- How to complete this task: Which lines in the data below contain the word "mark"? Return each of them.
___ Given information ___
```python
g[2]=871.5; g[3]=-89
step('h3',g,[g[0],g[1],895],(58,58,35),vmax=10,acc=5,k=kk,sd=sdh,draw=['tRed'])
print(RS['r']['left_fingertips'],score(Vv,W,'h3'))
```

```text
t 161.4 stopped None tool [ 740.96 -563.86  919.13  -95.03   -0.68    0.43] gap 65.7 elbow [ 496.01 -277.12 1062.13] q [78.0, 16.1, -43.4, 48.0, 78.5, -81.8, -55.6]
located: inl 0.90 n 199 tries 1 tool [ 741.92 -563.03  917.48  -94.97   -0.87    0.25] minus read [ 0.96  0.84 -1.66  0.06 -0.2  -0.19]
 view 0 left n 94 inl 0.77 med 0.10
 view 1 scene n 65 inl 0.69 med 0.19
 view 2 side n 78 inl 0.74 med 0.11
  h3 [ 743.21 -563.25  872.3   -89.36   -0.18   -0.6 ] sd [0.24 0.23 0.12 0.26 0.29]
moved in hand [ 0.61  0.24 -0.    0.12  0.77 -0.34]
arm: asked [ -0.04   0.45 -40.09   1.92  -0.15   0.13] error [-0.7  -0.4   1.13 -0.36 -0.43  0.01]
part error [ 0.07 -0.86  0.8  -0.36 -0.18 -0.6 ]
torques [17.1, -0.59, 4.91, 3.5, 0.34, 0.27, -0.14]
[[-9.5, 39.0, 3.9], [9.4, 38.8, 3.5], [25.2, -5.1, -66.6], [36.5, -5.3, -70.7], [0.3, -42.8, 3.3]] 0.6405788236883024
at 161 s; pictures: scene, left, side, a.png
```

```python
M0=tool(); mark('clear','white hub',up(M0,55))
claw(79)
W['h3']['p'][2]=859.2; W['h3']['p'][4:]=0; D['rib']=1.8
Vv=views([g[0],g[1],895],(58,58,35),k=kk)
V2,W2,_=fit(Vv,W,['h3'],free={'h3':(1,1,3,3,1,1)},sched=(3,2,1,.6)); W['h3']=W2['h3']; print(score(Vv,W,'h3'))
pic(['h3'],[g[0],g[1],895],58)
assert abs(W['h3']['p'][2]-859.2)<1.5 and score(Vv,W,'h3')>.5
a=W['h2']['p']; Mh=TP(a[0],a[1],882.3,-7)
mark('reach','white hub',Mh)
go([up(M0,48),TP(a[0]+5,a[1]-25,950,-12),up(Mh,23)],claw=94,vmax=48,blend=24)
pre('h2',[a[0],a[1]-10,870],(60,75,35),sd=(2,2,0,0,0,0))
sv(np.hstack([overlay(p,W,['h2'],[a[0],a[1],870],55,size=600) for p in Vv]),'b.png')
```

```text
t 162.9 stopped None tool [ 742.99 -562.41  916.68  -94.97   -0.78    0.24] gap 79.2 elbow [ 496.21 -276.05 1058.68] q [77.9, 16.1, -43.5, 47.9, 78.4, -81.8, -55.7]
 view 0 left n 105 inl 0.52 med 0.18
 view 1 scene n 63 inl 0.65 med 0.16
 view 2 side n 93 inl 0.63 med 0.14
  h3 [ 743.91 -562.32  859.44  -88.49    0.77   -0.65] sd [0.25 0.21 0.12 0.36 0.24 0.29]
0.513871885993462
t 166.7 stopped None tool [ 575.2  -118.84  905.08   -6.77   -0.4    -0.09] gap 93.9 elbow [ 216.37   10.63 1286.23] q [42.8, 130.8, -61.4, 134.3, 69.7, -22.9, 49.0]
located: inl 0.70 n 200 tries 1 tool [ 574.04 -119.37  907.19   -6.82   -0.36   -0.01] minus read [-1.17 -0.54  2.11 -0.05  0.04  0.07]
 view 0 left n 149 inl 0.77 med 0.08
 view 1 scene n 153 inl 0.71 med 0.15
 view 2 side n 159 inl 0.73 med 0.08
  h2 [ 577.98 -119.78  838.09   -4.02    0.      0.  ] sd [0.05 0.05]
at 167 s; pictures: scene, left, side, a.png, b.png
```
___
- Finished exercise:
M0=tool(); mark('clear','white hub',up(M0,55))
mark('reach','white hub',Mh)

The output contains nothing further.